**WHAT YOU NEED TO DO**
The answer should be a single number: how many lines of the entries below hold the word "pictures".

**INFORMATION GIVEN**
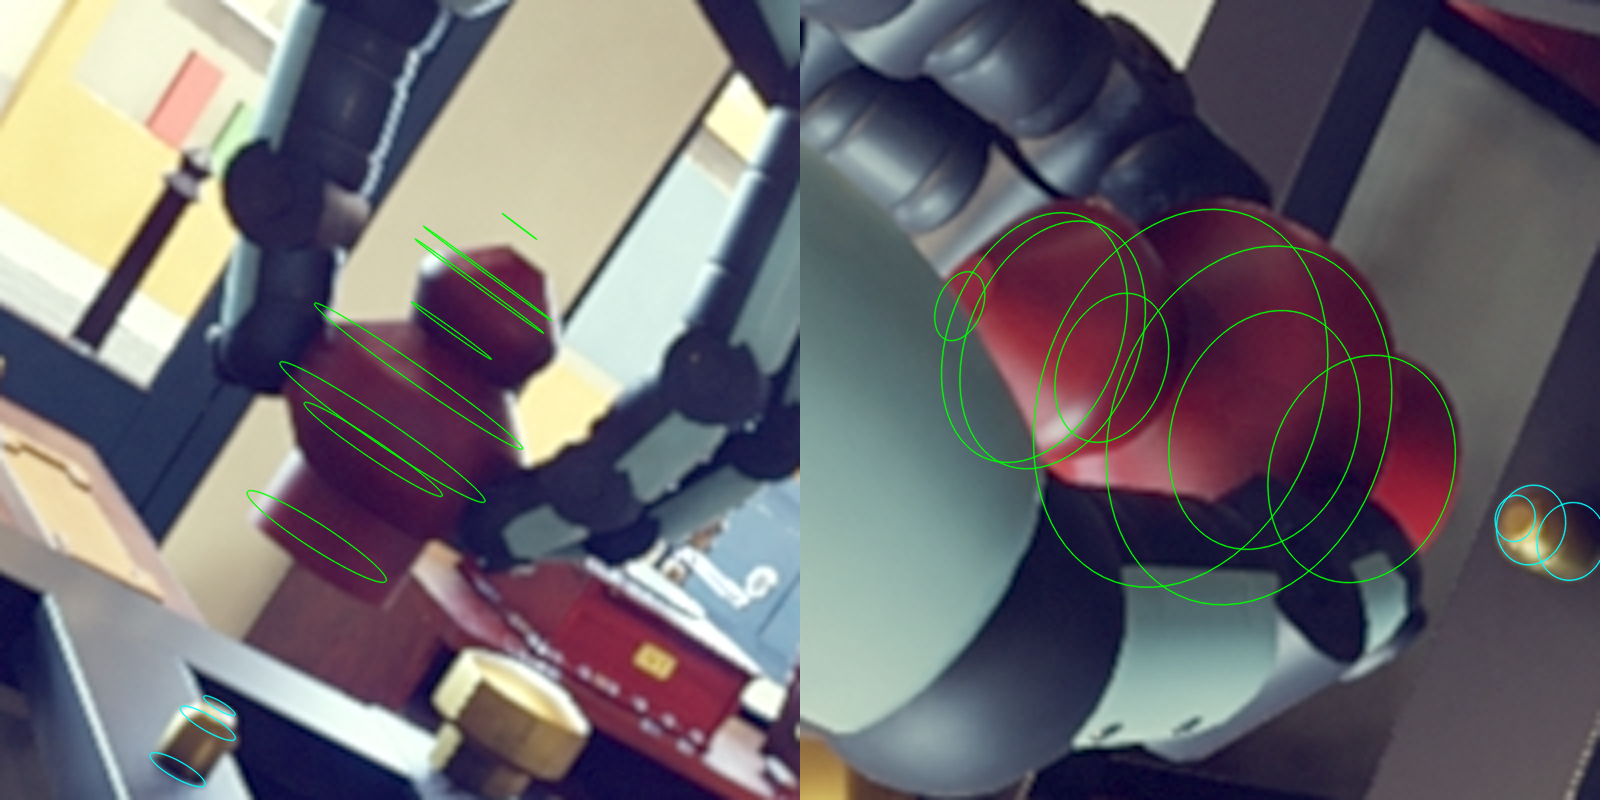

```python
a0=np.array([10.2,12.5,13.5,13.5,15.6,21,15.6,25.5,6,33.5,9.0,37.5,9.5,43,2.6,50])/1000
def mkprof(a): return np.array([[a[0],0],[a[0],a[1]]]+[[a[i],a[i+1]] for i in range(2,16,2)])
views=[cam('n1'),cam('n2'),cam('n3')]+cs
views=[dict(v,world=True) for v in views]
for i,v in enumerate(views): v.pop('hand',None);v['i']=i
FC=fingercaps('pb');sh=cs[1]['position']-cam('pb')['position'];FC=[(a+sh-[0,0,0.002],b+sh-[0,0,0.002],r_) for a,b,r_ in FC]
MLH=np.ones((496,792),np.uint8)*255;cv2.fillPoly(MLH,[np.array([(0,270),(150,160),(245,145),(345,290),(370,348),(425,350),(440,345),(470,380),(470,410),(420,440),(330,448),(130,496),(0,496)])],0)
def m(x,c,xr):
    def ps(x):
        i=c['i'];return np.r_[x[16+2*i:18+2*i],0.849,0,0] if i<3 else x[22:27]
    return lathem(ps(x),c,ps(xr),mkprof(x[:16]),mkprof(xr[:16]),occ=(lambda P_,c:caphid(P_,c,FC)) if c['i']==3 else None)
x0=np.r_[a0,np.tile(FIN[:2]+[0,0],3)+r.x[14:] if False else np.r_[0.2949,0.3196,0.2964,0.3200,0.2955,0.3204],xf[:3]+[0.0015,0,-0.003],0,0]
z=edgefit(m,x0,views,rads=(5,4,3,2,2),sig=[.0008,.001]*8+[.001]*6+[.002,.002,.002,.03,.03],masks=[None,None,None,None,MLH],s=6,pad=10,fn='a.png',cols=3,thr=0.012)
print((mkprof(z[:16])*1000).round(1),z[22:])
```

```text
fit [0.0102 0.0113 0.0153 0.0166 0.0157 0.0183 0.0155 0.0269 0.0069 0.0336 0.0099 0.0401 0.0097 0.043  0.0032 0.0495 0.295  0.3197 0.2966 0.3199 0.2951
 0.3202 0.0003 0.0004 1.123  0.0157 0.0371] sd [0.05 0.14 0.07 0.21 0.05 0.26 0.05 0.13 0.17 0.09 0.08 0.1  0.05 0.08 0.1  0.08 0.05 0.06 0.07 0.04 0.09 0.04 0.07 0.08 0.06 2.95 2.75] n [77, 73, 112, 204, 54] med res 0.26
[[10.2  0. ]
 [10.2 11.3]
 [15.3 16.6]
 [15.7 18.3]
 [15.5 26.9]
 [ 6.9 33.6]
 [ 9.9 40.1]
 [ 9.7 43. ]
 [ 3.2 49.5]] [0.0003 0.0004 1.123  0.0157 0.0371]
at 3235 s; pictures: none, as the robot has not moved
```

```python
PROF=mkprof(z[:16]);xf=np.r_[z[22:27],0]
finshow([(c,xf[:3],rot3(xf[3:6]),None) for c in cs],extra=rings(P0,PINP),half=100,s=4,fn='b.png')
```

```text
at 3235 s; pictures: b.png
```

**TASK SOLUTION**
2